Further, according to the method of manufacturing the superconducting base transistor of the second invention of this application, Ta is diffused into the main surface of the STO substrate, and only this diffusion region is electrically activated to make it n-type. The emitter region is limited as a semiconductor. As a result, the area of the base-emitter junction surface on the carrier injection side can be easily made smaller than the area of the base-collector junction surface on the carrier receiving side. Therefore, an element with a small leak current can be easily manufactured.

[Brief description of drawings]

FIG. 1 (B) is a plan view for explaining the structure of the superconducting base transistor of the first embodiment, and FIG.
It is sectional drawing in the cut edge along XX in (B).
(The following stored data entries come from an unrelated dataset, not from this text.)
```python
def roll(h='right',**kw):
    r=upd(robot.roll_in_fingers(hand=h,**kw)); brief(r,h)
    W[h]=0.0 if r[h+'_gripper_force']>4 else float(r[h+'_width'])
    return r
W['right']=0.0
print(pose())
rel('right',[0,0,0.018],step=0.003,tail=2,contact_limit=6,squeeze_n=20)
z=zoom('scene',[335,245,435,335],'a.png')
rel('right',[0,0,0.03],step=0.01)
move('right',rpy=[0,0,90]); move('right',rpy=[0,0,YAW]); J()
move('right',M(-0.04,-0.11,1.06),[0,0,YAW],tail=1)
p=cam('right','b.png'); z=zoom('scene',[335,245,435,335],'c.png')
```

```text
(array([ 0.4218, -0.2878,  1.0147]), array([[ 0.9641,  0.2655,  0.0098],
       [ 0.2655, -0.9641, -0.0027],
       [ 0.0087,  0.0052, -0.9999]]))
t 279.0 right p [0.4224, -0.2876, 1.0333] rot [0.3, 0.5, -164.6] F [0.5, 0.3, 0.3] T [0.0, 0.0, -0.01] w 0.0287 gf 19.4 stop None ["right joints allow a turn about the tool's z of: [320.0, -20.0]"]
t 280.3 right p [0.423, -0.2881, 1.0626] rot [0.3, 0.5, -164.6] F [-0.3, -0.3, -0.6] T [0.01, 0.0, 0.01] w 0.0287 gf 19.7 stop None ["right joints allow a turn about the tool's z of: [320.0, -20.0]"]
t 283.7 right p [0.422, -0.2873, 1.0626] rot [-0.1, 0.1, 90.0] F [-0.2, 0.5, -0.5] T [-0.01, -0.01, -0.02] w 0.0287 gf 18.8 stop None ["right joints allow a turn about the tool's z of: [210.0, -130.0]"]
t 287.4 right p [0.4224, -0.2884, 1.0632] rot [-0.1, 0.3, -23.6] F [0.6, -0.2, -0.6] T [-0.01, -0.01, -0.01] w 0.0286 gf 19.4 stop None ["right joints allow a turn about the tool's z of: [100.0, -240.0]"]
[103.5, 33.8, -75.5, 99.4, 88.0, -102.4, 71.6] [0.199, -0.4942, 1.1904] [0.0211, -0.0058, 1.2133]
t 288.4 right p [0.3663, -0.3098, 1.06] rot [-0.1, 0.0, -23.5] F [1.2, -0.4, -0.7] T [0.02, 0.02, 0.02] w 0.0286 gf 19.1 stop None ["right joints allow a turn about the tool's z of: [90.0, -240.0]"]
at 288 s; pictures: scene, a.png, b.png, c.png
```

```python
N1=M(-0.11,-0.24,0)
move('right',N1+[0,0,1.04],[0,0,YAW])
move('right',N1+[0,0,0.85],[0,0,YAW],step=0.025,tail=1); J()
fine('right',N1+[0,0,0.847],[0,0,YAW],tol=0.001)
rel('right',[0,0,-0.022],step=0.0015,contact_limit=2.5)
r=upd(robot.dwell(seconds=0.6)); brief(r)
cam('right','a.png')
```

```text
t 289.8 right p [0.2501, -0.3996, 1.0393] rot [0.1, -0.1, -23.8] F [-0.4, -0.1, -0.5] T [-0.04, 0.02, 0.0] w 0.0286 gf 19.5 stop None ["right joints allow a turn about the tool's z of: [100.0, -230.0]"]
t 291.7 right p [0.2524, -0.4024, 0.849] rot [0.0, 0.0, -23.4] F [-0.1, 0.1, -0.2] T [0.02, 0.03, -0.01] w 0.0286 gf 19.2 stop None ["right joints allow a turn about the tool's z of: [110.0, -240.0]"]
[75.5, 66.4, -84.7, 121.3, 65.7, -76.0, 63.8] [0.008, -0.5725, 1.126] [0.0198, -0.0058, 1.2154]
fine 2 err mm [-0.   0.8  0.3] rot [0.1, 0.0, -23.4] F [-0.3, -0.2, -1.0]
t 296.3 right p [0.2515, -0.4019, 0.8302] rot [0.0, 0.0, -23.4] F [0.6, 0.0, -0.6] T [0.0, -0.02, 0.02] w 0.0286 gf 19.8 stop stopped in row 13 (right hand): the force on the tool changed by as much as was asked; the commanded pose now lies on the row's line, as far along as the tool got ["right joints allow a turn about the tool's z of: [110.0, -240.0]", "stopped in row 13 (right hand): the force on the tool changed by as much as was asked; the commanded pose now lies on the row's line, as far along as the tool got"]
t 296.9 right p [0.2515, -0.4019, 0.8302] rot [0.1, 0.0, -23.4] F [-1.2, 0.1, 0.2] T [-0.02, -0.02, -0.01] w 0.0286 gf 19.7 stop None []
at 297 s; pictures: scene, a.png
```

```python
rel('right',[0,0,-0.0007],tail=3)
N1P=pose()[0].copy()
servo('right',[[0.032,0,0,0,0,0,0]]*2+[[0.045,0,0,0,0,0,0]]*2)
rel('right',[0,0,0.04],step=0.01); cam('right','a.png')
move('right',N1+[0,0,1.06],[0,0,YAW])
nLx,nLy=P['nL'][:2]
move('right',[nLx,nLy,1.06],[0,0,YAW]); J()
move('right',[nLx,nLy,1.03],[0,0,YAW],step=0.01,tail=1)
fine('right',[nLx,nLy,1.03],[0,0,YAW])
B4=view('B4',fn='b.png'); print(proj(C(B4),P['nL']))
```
2A to 2D are cross-sectional process charts for explaining a method for manufacturing the superconducting base transistor of the second embodiment.

[Explanation of symbols]

 10: STO substrate 10a: Main surface 12: Diffusion region (emitter region) 12a: Diffusion region portion under base layer 12b: Diffusion region portion not under base layer 14: Base layer 14a: BRBO thin film 16: Collector layer (collector electrode) 18: Base electrode 20: Emitter electrode 22: Base-emitter junction surface 24: Base-collector junction surface

Claims (4)

[Claims] 1. A substrate made of SrTiO ₃ is provided, a base layer made of a (Ba, Rb) BiO ₃ thin film is provided on the main surface of the substrate, and a collector made of Al, In or Cr is provided on the base layer. In a superconducting base transistor comprising a layer, in a part of the main surface of the substrate, as an emitter region,
A diffusion region that diffuses Ta and is electrically activated; and a junction surface between the base layer and the emitter region is provided in a region immediately below a junction surface between the base layer and the collector layer. The area of the junction surface between the base layer and the emitter region is
A superconducting base transistor, characterized in that it is narrower than the area of the junction surface between the base layer and the collector layer. 2. A step of diffusing Ta and forming an electrically activated emitter region in a part of a main surface of a substrate made of SrTiO ₃ , and the main surface including at least a part of the emitter region. A step of forming a thin film of (Ba, Rb) BiO ₃ on the upper surface, and a region of the thin film, which is to be a base layer, just above the junction surface between the base layer and the emitter region. A collector layer made of Al, In or Cr is formed in the region including the collector layer so that the area of the junction surface between the base layer and the collector layer is larger than the area of the junction surface between the base layer and the emitter region. A method of manufacturing a superconducting base transistor, comprising: 3. The method for manufacturing a superconducting base transistor according to claim 2, wherein in forming the emitter region, Ta ions are implanted into a part of the main surface of the substrate by an ion implantation method, and A step of heat-treating the substrate into which Ta ions have been implanted to diffuse Ta into the substrate and electrically activate it, the method of manufacturing a superconducting base transistor. 4. The method for manufacturing a superconducting base transistor according to claim 2, wherein in forming the emitter region, Ta is deposited on a part of the main surface of the substrate by an EB vapor deposition method, and the Ta is deposited. A step of heat-treating the ion-implanted substrate so that Ta is diffused into the substrate and electrically activated, and a method for manufacturing a superconducting base transistor.